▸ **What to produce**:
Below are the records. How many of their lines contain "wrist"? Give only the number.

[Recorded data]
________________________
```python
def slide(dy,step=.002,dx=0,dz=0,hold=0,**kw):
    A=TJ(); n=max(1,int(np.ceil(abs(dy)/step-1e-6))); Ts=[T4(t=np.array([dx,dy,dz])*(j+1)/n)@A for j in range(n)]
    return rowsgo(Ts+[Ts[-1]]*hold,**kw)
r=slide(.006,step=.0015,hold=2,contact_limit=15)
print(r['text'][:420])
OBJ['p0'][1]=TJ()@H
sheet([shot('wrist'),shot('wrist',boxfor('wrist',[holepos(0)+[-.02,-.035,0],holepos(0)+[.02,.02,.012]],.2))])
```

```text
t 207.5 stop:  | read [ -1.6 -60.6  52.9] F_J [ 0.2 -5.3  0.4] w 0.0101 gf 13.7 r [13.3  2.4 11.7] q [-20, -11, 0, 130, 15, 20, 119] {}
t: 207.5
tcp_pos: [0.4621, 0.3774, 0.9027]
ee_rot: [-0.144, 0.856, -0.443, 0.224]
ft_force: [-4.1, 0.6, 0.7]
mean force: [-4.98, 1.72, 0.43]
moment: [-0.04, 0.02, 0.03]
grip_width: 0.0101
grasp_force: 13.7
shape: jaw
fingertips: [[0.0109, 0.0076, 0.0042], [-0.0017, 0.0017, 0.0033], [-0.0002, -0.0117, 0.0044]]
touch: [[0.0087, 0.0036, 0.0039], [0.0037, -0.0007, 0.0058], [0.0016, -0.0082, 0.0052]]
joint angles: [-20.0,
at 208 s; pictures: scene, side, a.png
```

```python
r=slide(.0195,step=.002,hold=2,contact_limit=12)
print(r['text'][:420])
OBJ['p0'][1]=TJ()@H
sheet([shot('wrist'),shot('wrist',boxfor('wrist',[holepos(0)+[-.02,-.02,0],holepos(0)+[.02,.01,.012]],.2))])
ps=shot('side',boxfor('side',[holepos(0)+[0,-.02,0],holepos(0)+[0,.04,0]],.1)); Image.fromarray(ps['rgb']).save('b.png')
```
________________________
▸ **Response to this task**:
2